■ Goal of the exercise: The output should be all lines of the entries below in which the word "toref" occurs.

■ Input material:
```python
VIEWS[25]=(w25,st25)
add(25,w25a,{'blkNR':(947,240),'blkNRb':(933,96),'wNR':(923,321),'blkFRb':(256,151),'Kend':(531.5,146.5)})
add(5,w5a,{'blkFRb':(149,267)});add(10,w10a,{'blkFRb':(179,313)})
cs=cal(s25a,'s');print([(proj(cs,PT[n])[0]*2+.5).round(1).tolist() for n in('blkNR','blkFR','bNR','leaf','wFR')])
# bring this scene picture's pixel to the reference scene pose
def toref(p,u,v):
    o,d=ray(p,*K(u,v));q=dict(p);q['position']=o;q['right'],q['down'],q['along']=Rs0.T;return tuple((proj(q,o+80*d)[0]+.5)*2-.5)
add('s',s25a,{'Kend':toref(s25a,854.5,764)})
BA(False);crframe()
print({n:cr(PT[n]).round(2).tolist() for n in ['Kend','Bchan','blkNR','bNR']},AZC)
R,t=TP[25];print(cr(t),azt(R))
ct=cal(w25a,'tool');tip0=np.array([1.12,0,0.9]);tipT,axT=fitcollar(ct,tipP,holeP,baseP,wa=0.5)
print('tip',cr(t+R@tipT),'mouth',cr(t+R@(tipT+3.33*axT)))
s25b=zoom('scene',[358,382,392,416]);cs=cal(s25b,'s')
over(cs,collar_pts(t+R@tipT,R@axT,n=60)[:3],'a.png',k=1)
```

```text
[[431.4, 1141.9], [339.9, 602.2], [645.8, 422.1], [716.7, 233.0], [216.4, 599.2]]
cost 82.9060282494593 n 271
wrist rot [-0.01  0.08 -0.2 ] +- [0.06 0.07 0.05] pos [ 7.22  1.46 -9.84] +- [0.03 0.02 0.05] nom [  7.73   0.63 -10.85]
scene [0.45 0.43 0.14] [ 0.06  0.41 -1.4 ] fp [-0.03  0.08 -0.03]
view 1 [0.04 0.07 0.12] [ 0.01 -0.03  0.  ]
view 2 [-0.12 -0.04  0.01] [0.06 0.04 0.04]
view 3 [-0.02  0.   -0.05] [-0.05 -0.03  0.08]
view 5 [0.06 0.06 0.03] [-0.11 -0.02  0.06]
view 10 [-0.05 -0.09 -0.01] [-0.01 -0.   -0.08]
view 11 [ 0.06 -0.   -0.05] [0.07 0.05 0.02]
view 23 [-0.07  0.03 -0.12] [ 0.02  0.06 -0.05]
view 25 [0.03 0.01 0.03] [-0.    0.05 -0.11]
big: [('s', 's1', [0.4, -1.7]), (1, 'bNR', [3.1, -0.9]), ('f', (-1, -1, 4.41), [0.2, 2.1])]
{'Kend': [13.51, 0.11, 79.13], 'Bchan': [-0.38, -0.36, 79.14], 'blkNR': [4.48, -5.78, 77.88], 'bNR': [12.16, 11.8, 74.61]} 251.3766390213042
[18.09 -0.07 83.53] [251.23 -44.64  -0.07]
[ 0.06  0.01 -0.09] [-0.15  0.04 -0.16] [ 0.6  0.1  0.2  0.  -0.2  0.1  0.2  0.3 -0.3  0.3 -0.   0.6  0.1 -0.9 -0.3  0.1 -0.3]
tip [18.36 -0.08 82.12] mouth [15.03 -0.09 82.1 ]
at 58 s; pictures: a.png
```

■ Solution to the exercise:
def toref(p,u,v):
add('s',s25a,{'Kend':toref(s25a,854.5,764)})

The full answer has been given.